Experts Discuss China's Growing Influence on African Development

Submitted by Chris Ward on Fri, 2007-06-22 22:17

Center for Global DevelopmentOn June 21, 2007, the Center for Global Development (CDG) hosted a panel discussion on China's rapidly growing influence in Africa. The panel featured David Dollar, the World Bank's Country Director for China and Mongolia and Callisto Madavo, a former World Bank economist specializing in Africa and East Asia, and currently a professor of African Studies at Georgetown University.

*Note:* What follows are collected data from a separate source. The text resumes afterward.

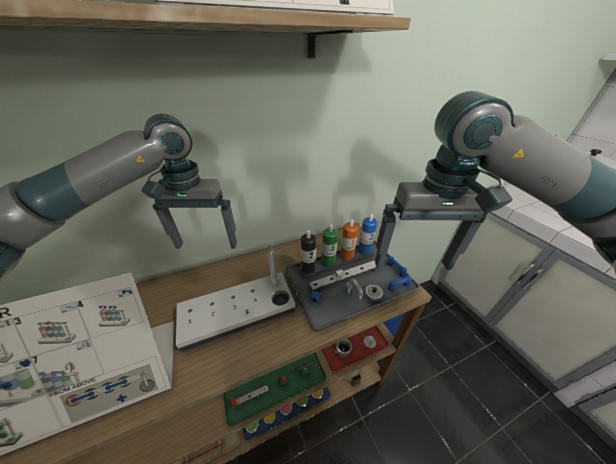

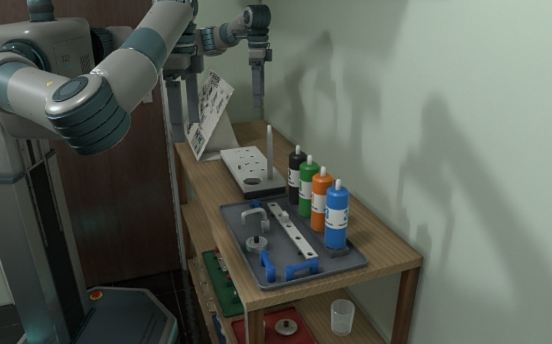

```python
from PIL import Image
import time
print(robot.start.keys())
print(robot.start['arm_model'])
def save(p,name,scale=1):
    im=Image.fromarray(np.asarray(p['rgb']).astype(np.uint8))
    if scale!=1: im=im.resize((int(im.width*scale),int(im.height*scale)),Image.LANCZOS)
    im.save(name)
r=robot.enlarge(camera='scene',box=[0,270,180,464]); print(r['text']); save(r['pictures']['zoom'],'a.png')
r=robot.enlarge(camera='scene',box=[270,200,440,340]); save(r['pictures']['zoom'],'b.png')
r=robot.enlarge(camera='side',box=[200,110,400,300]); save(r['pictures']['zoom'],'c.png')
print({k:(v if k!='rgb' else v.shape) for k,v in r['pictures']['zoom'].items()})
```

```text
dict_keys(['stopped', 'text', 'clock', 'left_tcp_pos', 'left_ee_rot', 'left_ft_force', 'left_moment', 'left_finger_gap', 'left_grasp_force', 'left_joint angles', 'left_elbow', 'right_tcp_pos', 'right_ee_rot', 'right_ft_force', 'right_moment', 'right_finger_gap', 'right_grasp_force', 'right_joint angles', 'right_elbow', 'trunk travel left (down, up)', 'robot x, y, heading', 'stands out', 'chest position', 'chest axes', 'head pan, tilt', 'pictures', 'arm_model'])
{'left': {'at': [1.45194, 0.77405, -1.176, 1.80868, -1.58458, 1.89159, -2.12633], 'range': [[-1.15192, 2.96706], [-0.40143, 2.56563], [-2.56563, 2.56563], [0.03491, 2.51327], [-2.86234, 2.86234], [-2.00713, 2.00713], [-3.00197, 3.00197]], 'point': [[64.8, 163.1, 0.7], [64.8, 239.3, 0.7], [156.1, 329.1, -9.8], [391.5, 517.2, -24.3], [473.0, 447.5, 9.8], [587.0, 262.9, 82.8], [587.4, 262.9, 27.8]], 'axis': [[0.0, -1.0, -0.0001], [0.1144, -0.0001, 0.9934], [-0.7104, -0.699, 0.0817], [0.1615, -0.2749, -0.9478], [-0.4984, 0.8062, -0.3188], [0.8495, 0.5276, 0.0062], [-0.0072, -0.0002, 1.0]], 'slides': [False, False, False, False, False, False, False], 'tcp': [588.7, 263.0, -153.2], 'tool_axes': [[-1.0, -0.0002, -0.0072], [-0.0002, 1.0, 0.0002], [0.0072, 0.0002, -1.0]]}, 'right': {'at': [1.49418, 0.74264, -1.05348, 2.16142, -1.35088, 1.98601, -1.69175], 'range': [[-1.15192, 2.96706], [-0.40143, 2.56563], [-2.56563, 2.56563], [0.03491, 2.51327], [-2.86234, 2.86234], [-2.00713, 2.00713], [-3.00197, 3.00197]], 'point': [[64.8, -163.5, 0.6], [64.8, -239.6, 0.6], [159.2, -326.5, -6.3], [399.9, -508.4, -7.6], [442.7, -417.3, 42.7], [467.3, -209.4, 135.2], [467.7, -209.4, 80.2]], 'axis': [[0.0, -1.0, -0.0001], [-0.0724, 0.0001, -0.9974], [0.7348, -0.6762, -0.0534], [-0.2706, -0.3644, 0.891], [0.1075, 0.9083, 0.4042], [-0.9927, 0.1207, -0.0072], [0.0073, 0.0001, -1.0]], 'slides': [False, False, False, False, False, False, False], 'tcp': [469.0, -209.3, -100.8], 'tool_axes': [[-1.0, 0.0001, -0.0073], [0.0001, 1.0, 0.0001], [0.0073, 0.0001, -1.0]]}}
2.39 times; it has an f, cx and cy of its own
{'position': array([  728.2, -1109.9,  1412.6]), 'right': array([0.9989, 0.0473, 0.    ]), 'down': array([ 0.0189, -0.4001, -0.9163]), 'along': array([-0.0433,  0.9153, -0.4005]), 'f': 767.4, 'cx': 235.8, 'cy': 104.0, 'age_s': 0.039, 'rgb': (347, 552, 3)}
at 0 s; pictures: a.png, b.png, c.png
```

During the session, Dollar and Madavo noted that thanks to its red-hot economy, China has become an increasingly important international lender, trade partner, and development actor, particularly in Africa. While the speakers largely voiced optimism about China's involvement in African affairs, they also warned that these developments have the potential to negatively effect the environment, government accountability, and human rights on the continent.


Chinese-African Ties

The Chinese economy has averaged 9% annual growth over the last 20 years and has yet to slow, with China's 2006 GDP tallying an impressive 10.7% increase. As the most populace country in the world, these developments have implications far beyond China's own borders. Nowhere is this truer than on the most underdeveloped continent in the world - Africa.


Chinese GDP Annual Growth Rates

Source: EarthTrends 2007, Using Data from The World Bank 2006


Dr. Dollar noted that while China has long been involved in Africa, its recent role has become quantitatively and qualitatively much larger. China's hunger for Africa's natural resources to feed its growth is an obvious example of this fact. Over the past 20 years, China has gone from being a net exporter of oil to the second largest oil importer in the world (behind the United States). This need has driven China into trade deals with oil-rich African countries like Angola, Algeria, Gabon, Equatorial Guinea, and the Republic of Congo.

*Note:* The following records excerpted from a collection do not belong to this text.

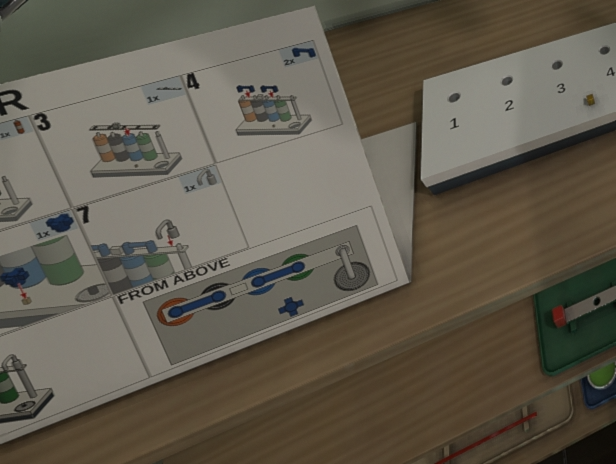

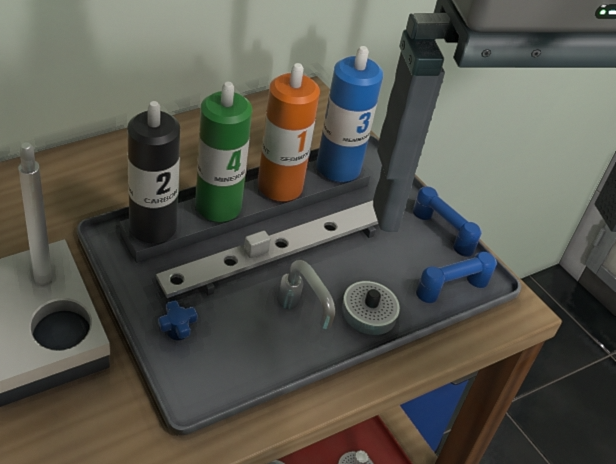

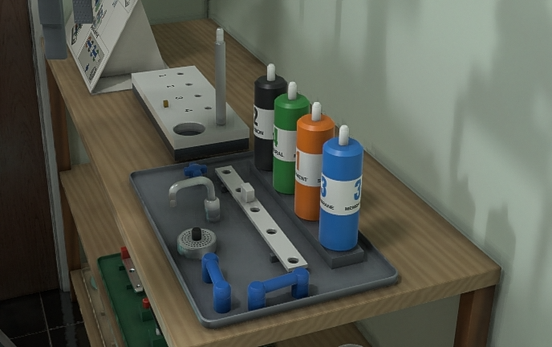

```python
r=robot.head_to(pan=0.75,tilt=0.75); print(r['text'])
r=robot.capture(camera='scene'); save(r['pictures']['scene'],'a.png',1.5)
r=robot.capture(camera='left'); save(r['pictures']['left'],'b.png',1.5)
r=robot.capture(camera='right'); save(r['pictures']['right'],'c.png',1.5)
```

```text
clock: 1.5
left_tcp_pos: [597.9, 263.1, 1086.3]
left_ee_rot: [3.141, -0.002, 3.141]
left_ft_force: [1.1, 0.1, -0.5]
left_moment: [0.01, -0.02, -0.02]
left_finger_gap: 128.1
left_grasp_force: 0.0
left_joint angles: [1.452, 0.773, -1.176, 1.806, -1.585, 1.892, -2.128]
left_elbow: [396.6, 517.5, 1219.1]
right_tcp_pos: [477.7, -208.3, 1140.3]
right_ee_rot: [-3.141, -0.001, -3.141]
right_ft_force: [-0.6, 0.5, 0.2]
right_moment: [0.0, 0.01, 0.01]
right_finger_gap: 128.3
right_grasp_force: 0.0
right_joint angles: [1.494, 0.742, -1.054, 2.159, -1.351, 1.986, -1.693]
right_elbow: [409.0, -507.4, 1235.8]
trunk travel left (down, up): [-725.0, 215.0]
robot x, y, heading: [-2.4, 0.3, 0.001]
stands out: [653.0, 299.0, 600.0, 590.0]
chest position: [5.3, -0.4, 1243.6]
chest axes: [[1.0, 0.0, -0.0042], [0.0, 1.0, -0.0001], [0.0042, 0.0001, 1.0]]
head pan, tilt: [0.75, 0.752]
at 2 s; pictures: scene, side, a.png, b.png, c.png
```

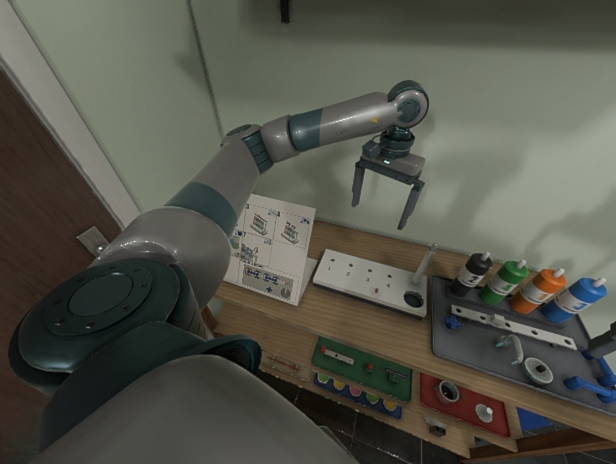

Besides petroleum, China has looked to the Democratic Republic of Congo and Zambia for copper and cobalt, South Africa for iron ore and platinum, and Gabon, Cameroon and the Republic of the Congo for timber.

The economic link between China and Africa, however, is not unidirectional. Africa has become an important emerging market for China's cheap manufactured products. Textiles are one particularly prominent example of this fact, with China's clothing pouring into many African markets.

China has also become a principal purveyor of foreign development aid and lending. In addition to being the third largest food aid provider in the world (much of which is earmarked for Africa), China has used its Export Import bank to fund over 259 infrastructure development projects in 36 African countries, including power plants, oil refineries, dams, and railroads.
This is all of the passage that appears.